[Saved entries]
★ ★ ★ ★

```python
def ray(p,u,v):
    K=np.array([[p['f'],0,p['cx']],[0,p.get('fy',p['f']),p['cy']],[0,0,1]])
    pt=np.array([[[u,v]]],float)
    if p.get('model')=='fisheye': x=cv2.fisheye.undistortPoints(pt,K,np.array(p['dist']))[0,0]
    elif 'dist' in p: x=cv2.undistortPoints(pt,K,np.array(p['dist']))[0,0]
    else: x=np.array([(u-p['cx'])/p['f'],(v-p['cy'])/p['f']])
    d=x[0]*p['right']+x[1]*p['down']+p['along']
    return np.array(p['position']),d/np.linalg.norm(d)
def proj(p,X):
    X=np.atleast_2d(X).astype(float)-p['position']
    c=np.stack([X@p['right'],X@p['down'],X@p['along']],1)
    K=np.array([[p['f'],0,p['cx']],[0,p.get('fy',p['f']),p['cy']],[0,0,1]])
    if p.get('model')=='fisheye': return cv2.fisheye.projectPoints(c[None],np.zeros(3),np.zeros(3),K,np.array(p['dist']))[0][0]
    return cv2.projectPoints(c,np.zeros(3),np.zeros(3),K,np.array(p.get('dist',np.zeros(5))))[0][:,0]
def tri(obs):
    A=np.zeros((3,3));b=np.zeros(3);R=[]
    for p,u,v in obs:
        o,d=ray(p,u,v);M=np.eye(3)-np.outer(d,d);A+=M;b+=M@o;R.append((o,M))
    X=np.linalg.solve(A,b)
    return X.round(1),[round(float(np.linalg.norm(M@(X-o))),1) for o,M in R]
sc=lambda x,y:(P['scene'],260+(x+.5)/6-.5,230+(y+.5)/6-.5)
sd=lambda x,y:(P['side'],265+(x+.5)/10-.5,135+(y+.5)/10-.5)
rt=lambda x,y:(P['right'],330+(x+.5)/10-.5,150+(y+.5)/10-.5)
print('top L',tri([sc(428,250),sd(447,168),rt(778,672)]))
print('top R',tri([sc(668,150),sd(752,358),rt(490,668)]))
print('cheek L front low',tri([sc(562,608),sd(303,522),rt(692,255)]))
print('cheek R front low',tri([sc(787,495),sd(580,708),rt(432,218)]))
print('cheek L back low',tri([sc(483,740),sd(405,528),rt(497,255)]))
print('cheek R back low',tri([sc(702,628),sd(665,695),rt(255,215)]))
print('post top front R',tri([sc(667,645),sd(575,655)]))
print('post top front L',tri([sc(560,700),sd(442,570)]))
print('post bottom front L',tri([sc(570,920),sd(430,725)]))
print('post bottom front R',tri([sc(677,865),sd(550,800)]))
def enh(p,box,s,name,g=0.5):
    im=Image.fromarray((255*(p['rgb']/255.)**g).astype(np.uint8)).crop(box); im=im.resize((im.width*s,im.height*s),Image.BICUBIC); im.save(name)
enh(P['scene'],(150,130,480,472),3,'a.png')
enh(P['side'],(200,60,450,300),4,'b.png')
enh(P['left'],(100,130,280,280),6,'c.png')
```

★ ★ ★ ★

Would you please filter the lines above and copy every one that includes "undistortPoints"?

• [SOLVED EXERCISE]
    if p.get('model')=='fisheye': x=cv2.fisheye.undistortPoints(pt,K,np.array(p['dist']))[0,0]
    elif 'dist' in p: x=cv2.undistortPoints(pt,K,np.array(p['dist']))[0,0]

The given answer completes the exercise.